One of the premisses on which my PR in Fiction (Stirling21) and Scoop! projects are based is that authors must depict the disciplines and their practitioners in a way which resonates with the reader's preconceptions.
Perhaps he is thinking more about emotion that accurate description, but here is William Boyd talking to Mariella Frostrup on Radio 4's Open Book (Sept 17, 2009, 14.30 into the podcast).
"What is the truth?
".... Everything is subjective and one person's lie is another person's true story and, funnily enough, the more I have written, the more I think the power of the novel, the power of fiction resides in the fact that even though it is completely made up, we actually guarantee its versacity thereby.
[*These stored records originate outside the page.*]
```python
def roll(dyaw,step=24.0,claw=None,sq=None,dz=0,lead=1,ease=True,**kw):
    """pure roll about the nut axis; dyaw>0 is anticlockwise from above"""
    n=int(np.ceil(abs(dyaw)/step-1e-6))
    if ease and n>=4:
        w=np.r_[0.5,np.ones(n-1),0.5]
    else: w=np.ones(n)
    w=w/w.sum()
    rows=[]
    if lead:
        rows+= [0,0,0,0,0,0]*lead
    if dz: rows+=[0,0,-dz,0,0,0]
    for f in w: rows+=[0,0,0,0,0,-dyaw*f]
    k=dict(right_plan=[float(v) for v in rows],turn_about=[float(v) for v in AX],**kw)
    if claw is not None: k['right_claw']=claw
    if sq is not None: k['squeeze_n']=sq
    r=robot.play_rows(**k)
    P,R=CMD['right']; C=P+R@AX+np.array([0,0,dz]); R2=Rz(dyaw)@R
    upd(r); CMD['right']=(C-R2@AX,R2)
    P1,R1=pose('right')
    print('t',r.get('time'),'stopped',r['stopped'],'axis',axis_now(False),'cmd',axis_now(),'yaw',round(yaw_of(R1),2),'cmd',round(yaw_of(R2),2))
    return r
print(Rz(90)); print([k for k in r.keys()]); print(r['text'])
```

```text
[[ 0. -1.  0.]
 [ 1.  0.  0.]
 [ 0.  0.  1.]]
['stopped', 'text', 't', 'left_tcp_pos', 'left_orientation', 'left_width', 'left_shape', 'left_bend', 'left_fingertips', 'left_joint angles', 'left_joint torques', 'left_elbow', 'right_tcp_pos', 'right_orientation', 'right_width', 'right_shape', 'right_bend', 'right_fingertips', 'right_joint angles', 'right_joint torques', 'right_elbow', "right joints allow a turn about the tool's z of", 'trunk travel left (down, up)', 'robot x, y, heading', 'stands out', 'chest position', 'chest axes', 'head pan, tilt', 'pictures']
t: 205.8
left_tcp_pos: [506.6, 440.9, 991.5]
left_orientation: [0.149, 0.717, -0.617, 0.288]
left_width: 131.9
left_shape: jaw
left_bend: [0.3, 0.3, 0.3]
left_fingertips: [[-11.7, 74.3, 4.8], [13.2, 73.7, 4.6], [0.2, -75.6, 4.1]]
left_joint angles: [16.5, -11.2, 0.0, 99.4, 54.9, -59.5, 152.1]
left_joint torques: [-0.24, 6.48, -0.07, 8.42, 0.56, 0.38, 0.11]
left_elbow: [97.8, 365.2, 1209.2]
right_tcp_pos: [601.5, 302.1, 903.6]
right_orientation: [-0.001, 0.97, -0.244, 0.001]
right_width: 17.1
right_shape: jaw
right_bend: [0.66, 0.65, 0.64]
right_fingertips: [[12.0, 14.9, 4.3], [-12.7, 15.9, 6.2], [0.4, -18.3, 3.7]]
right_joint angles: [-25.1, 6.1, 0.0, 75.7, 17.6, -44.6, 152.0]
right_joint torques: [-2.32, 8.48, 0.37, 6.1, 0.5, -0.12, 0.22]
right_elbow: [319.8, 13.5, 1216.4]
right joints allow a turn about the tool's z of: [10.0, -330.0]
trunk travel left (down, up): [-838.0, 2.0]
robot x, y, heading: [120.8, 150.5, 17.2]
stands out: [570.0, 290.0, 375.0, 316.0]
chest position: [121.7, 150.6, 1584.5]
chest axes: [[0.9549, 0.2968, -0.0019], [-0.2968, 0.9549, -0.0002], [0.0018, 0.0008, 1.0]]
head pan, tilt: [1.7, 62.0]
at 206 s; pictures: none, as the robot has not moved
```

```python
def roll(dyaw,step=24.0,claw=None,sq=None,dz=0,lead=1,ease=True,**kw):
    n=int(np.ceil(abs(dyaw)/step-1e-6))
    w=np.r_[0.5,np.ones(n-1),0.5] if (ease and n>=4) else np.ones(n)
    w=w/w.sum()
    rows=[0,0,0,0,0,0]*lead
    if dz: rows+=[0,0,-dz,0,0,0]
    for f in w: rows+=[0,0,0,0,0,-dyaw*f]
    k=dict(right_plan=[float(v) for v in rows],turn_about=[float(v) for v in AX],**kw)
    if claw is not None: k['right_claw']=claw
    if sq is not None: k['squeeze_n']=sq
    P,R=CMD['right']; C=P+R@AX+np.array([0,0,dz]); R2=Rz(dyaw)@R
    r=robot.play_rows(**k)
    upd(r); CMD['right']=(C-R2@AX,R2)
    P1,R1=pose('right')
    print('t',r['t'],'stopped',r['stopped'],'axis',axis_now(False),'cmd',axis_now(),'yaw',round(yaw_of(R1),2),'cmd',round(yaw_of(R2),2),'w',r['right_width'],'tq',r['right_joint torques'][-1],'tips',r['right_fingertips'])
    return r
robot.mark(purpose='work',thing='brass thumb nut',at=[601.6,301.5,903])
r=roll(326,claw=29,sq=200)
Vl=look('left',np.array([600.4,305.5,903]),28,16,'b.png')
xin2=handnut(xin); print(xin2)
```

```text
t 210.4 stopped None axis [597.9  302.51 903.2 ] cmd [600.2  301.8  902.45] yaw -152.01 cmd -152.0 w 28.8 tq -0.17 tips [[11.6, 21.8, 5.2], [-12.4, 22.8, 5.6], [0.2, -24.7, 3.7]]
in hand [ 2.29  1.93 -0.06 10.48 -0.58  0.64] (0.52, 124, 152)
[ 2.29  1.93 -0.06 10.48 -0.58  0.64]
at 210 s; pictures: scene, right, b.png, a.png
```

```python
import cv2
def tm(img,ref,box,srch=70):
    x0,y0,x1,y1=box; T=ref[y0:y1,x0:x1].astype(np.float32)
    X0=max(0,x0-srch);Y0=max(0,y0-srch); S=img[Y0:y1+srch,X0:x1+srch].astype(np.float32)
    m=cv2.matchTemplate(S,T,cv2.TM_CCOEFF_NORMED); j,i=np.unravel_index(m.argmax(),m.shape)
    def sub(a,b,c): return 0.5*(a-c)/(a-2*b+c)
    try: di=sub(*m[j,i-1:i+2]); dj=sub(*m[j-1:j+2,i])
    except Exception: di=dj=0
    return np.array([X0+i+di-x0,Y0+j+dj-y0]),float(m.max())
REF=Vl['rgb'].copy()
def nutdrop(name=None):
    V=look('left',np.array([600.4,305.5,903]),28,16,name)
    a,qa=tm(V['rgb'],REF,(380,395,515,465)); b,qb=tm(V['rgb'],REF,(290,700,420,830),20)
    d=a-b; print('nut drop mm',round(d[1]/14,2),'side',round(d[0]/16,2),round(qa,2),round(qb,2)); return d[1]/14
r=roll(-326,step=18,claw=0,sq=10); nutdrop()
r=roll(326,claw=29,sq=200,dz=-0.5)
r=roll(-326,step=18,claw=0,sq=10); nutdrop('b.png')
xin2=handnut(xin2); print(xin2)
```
"So if you want to know how people react, or how people feel in certain situations, it maybe in time of war, or in a love affair, funnily enough, the place to go is a novel or a short story because everything in that depiction has been made up, but made up in a way to achieve absolute authenticity, Whereas if you go to a memoir, or a biography, or a work of history, or a work of reportage it is selected and shaped by the author in a way that cannot possibly replicate whatever that truth was.
"So it is one of those strange paradoxes that to find out what life is like in all its complexities, read fiction."
I am not sure I can sustain the argument that Confessions of a Shopaholic is "made up in a way to achieve absolute authenticity" but I was pleased that quite a few people at Stirling 21 seemed to find some value in my approach. None would admit to having read Shopaholic, which I think is rather a shame, but I did pick up a couple of very promising titles for PR in Fiction.